Он, вокруг которого все рушилось, почувствовал, что сам является чьей-то опорой. При таких обстоятельствах в человеке пробуждается голос долга.

Но ни эти мысли, ни состояние, в котором он находился, не соответствовали его возрасту. Возможно, что все это было выше уровня его понимания. Он действовал бессознательно. Он поступал так, не отдавая себе отчета.

Он направился к Джонсон-роу.

Он уже не шел, а еле волочил ноги.

Оставив по левую руку от себя Сент-Мери-стрит, он миновал несколько кривых переулков и, пробравшись через узкий извилистый проход между двумя лачугами, очутился на довольно обширном незастроенном поле. Этот пустырь находился приблизительно в том месте, где теперь Честерфилдская площадь. Здесь дома кончались. Направо виднелось море, налево – редкие хижины предместья.

Как быть?

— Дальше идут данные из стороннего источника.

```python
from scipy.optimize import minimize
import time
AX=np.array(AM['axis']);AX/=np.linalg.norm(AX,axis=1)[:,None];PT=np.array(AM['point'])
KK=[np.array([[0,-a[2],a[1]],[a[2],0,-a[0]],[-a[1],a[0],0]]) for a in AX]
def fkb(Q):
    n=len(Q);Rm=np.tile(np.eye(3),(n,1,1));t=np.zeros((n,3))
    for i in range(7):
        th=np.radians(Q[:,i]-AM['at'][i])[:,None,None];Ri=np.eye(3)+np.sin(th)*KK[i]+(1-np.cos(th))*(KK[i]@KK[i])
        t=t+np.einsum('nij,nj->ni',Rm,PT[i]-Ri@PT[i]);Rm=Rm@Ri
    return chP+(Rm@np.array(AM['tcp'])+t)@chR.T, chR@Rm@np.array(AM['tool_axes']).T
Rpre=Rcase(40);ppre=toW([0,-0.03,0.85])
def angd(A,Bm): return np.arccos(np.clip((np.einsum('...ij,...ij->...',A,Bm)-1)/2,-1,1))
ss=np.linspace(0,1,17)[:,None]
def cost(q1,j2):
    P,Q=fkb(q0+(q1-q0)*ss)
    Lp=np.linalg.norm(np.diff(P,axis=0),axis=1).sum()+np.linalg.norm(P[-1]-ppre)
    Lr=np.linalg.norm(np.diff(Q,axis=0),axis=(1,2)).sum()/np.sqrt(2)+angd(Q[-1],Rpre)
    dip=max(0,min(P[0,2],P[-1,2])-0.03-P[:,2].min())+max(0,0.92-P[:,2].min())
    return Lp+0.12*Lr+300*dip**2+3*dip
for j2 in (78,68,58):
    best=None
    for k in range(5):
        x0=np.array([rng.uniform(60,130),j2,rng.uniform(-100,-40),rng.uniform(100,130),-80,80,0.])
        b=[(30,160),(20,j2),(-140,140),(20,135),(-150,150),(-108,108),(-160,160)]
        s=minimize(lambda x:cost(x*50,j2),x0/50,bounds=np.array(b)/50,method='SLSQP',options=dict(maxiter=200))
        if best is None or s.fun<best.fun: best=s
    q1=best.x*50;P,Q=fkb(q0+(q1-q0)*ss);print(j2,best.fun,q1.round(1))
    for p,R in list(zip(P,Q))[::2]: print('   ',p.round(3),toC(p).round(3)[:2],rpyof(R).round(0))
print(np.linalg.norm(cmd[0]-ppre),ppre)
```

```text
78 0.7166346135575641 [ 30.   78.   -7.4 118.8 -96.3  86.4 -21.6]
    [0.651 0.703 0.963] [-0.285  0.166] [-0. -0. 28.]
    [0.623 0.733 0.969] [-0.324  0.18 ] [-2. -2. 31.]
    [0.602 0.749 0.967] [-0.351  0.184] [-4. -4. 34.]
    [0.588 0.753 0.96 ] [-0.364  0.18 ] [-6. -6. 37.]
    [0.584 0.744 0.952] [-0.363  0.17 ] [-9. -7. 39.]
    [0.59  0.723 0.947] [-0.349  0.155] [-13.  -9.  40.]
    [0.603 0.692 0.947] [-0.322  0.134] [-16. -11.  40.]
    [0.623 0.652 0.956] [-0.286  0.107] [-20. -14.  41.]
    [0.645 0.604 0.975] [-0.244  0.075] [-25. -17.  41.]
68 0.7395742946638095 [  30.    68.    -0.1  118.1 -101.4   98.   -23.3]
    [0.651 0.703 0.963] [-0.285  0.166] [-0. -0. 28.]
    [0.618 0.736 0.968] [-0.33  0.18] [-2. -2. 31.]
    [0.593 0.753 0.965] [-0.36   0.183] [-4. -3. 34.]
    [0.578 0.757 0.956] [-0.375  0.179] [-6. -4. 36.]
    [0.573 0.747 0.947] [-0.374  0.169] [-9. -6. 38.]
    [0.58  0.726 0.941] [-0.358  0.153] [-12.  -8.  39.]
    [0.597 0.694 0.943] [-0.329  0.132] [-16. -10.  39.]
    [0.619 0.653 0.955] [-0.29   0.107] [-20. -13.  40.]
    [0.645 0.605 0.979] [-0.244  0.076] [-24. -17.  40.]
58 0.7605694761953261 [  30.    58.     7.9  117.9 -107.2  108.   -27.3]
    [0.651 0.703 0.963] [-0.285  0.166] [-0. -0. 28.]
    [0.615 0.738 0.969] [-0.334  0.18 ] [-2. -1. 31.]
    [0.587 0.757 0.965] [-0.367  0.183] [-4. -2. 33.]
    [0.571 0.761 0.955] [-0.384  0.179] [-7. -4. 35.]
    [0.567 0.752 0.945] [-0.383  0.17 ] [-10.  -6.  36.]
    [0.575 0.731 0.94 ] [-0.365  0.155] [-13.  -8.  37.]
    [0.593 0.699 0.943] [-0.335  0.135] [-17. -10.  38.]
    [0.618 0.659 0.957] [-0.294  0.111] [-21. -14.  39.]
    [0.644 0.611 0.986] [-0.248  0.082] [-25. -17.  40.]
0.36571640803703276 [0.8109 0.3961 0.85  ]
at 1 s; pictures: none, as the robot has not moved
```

Опять начиналась голая равнина. На востоке простирались покрытые пеленой снега широкие склоны Редипола.

Что делать? Идти дальше? Уйти снова в безлюдье? Вернуться назад на городские улицы? Что предпочесть: безмолвие снежных полей или глухой, бездушный город? Которое выбрать из этих двух зол?

Существует якорь спасения, существует и взгляд, молящий о спасении. Именно такой взгляд кинул вокруг себя отчаявшийся ребенок.